Conte de la jungle (Chap. V)

Hurler avec la meute est une activité très reposante. Hurler avec une meute est quelque chose de facile. Amener une meute à hurler est également une action relativement simple. Cette meute-ci était particulièrement hétéroclite, mais tout bien considéré, c'était sa meute, celle où, d'une manière inattendue, il se sentait bien. Cette pensée était suffisamment troublante pour grand coyote, qui avait d'énormes difficultés à se réinsérer dans toute structure animale se rapprochant d'une famille. Alors il prit la fuite, subrepticement, pour voir, humer l'air et considérer la jungle.

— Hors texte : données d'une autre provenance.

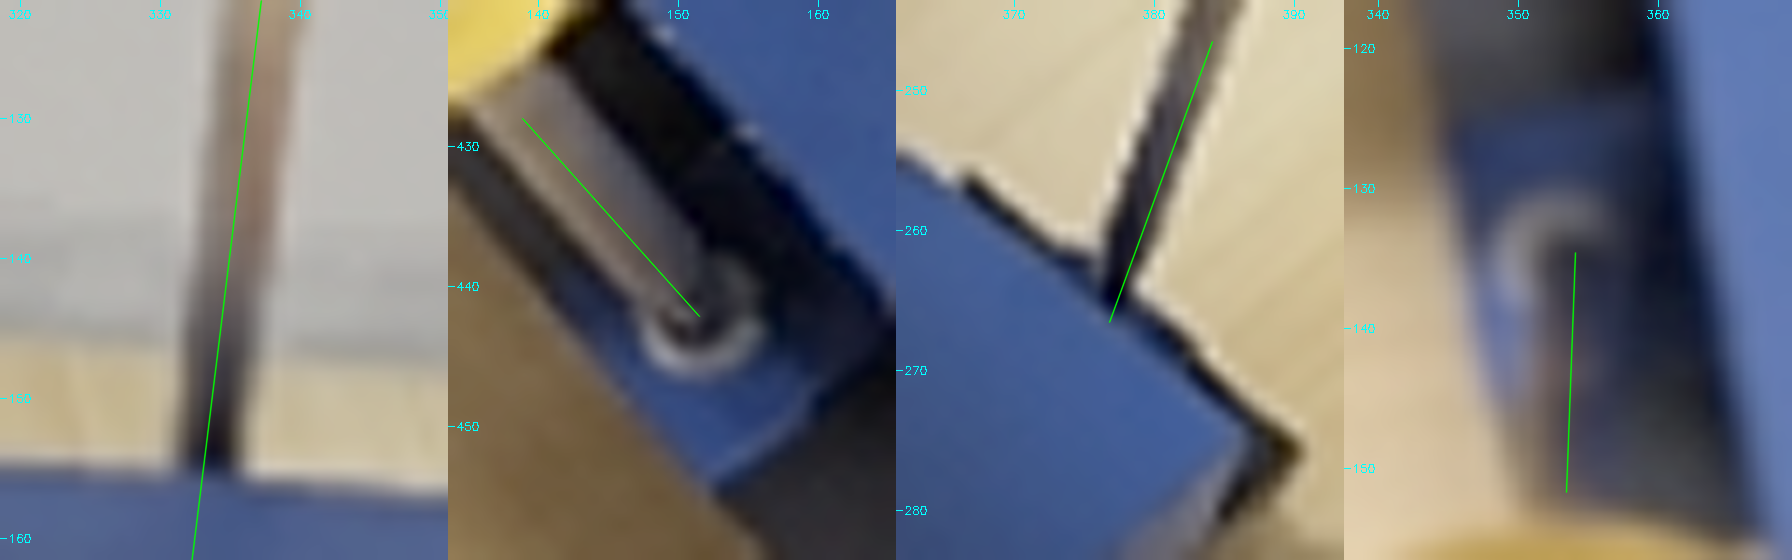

Dans la communauté, la routine battait son plein. Le temps était à nouveau aux workshops. Hamster dépressif avait tenu, avec l'aide d'un autre, à organiser l'un d'eux. Grand coyote était sceptique, non qu'il n'apprécie la bonhomie amicale du hamster, mais plutôt du fait de son appréhension, son instinct, qui lui recommandait là de faire un détour, comme devant les pièges à mâchoires des grands nuisibles. L'assemblée était ce jour entièrement constituée de vieux briscards expérimentés, de la crème allégée de la communauté du sud, mais aussi de l'ouest et du nord. Et l'unanimité qui se fit ce jour le laissa dans une certaine mesure pantois. Chacun d'entre eux avait le même regard que lui sur les choses qui se passaient à présent, chacun d'entre aux avait les mêmes désirs, les mêmes envies de changement et d'amélioration. Certes, il ne regardaient pas vers l'est aussi maladivement que lui, certes, malgré leurs cicatrices d'anciens combats, ils faisaient toujours preuve d'un attachement complet à la communauté.

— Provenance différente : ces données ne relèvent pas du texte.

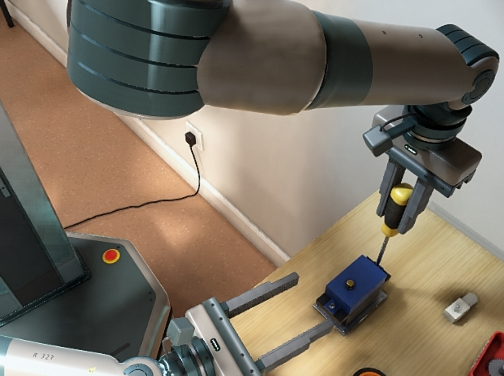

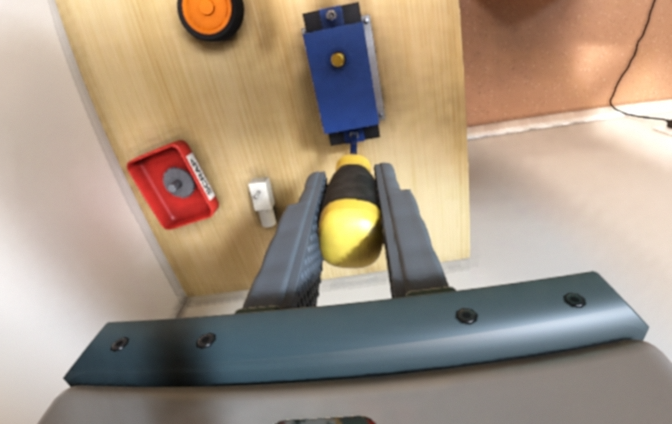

pandaLa communauté. Les remises en question. Trop de choses en même temps, le temps était rude, l'hiver approchait. Le deuxième hiver. Il se retira sur la colline habituelle, regarda la colonie, les plantations, toute cette petite vie qui grouillait, là, sous ses pattes. Et le sentiment de vide. Il regarda une nouvelle fois la feuille de mûrier que son ami panda facétieux lui avait fait parvenir le matin. Un autre, un inconnu jusqu'à présent, alors indéfini, avait dit: "Ecrire, c'est parler, en étant torturé par l'incommunicable". Il avait un nom, un signe de reconnaissance et de distinction, mais qui ne se conformait pas aux règles de noms de la jungle. Il s'appelait Edmond Jabès, son devenir était inconnu. Il avait vécu, vivait peut-être encore, en des lieux éloignés et étrangers, un autre temps, une autre civilisation, impensable et si proche cependant. La pensée était séduisante qu'il ait, lui aussi, été un coyote. Peut-être même de ceux qui ne nécessitaient plus d'adjectifs. En tout cas, il l'aurait mérité.

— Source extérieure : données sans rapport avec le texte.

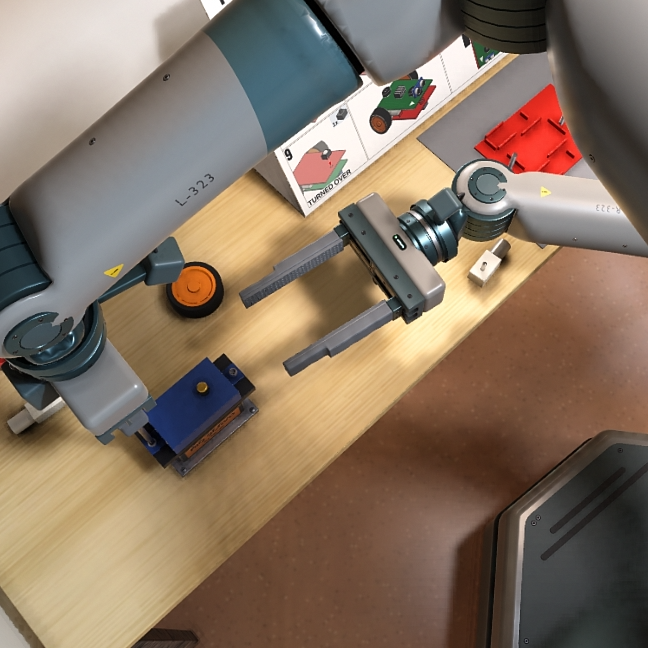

Grand coyote soupira. Cela lui arrivait souvent, ces temps-ci, trop souvent. Il pensa un instant à une maladie grave et fantastique qu'il aurait, par inadvertance et soucis de complétude, attrapé à un détour de la jungle. Une langueur fatale et douloureuse de lenteur. Mais non, il n'était guère hypocondriaque. Le destin avait apparemment d'autres plans en réserve pour lui. La citation de l'autre coyote honoraire trottait dans sa tête, fascinante de compréhension subite et satisfaisante. Quel dommage que les coyotes ne sachent pas écrire. Juste hurler à la lune. Mais en ce domaine, ils étaient les meilleurs, indéniablement.